1 to 16, and is determined by the Wait number of the
instruction (in m.c. 26). This allows for binary places.
When working to 27 b.p., for example, the product of
two numbers with 27 b.p. each has 54 b.p. The binary
point after multiplication comes between P22 and P23
of the top half. Shifting up by five b.p. brings the
point between P27 and P28 of the top half. Taking this
top half as the answer leaves us still with 27 b.p.

(l)         Subtract P32 into 212. Well, that's what it looks like.
The actual effect is to add P32 into 212. Remember that
a transfer to D22 or D23 in an even m.c. only, with TCB
off, of a number which has a "1" in P32 position, is
automatically followed by the transfer of 32 "1" s to
the same destination.
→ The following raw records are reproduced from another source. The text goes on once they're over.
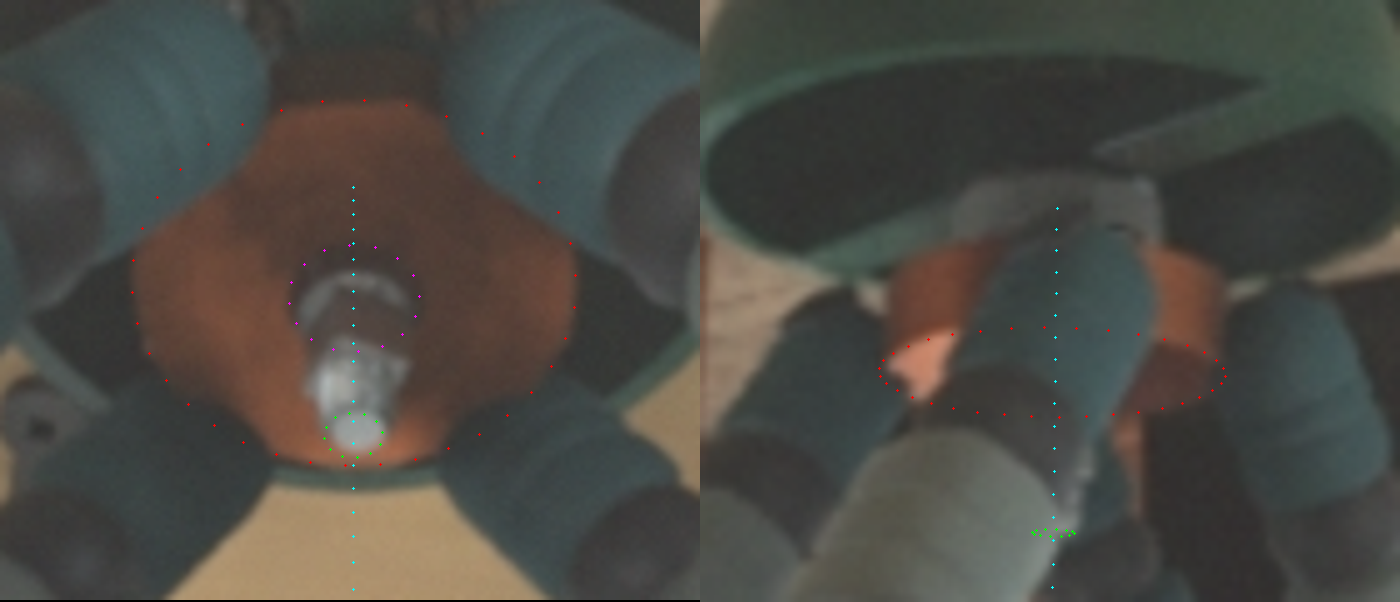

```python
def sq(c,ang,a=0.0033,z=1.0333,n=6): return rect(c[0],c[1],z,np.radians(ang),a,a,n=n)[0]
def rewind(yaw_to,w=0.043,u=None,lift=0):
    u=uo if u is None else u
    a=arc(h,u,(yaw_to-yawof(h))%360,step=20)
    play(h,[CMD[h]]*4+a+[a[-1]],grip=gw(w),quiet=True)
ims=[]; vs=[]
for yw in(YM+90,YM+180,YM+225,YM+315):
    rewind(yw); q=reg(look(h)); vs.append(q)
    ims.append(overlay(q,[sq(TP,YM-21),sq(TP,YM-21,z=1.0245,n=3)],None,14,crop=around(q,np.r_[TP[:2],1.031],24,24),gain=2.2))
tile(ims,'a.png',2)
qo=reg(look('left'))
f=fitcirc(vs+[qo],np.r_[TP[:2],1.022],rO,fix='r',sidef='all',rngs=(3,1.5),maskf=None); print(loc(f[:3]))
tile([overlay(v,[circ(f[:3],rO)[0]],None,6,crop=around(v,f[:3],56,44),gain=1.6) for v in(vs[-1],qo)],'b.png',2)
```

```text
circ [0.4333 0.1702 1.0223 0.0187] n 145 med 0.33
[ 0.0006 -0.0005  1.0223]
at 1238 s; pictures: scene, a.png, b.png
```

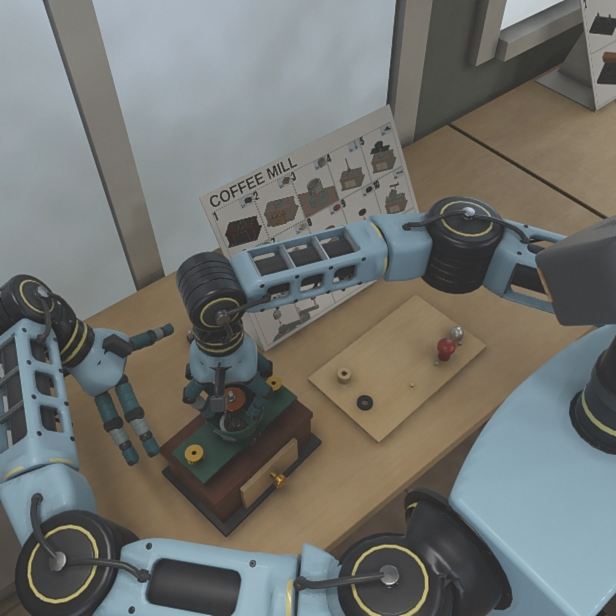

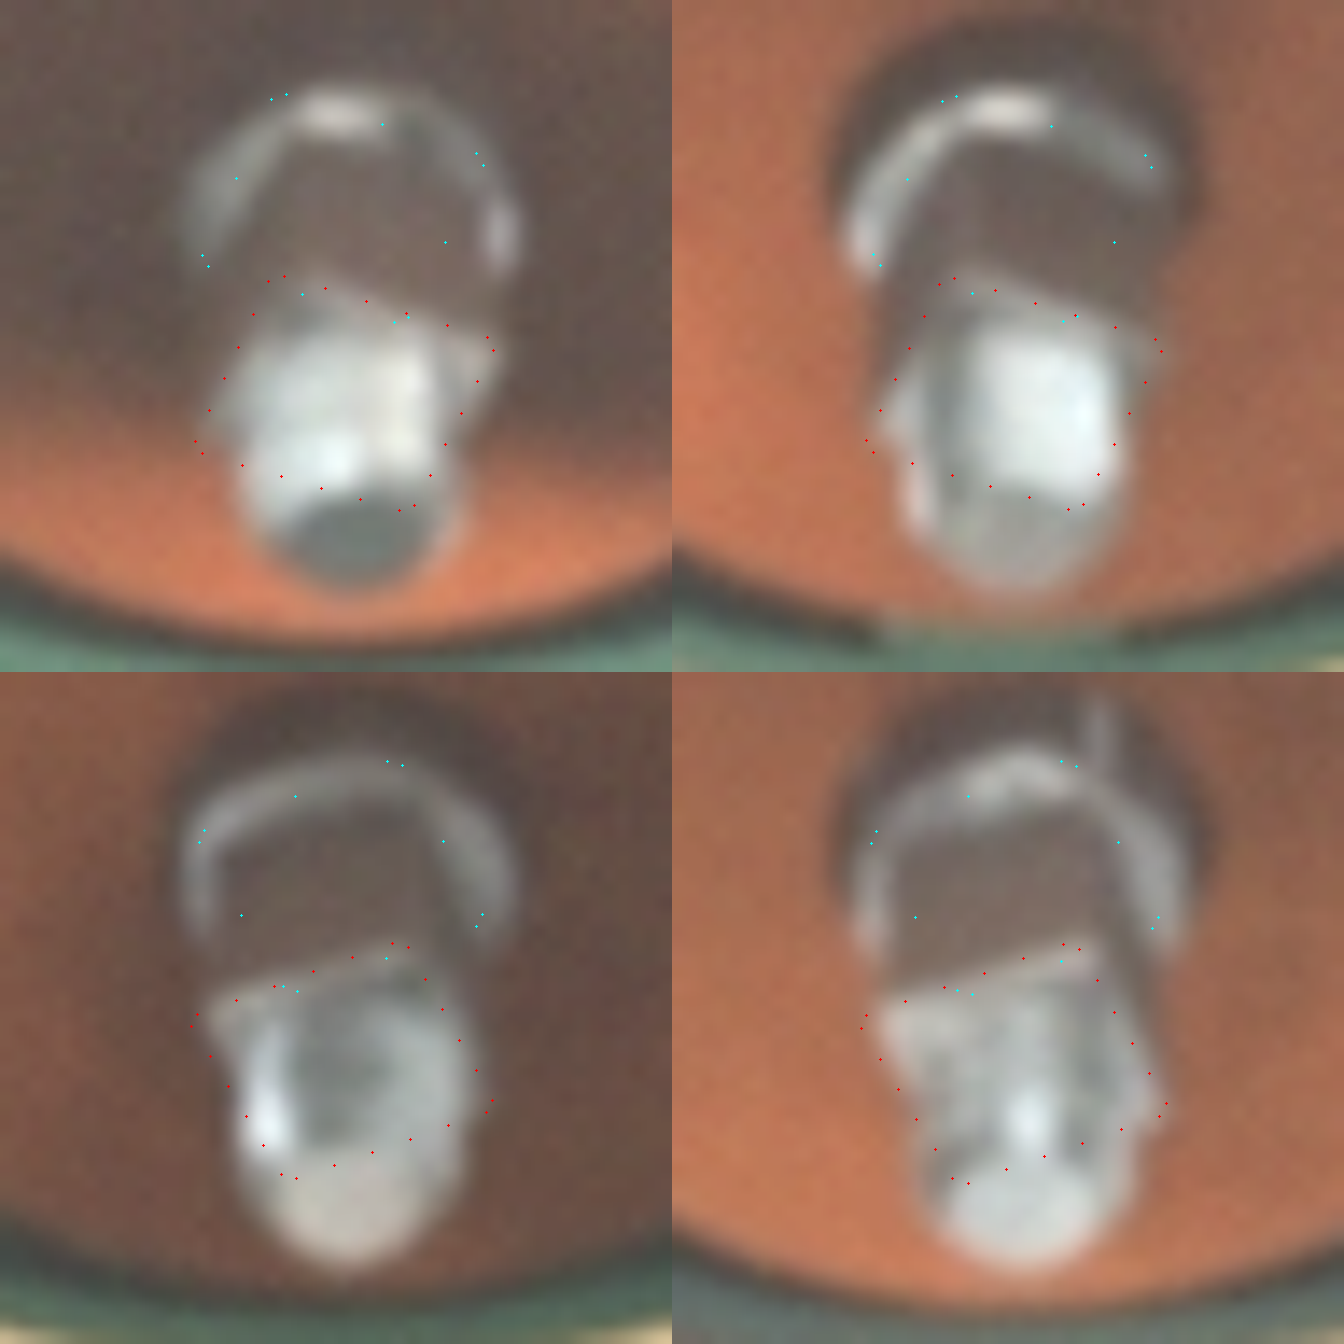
This means that P32 (even) when
sent to D22 or D23 looks just like -P32 (even) so that
in order to add it you have to subtract. The object is
to balance the error, as was done at the end of the
division and square root examples. It is assumed that
only the top half of the product is to be taken on to
the next stage of the calculation. Without this
preliminary addition of P32 (even) the error caused by
dropping the bottom half would vary from zero to -1 in
the bottom binary place. With the round off, the
resultant error varies from -½ to +½ in the bottom
place.

The coding of this example may appear a little eccentric,
but there is method in the madness. The salient points
are that all the instructions are crammed as tightly as
possible into bottom of DL2 (except for the gap at 228
which will be explained) and that the last instruction
of the multiplication, 227, leads on to 130 for the
first instruction in the next part of the programme.
The reason for both of these manoeuvres will appear
in section 7.1.

6.10. DIVISION.

There is also an automatic divider associated with TS16 and DS21.
This accepts divisor and dividend of either sign and produces a correctly
signed quotient. First, the divisor is sent to TS16 and the Dividend to
DS213; 212 should be cleared. Division is started by the instruction
"1 - 24" which must be obeyed in an odd minor cycle; the process takes
66 minor cycles, one more than for multiplication. The quotient appears
in 212. and a modified form of remainder in 213.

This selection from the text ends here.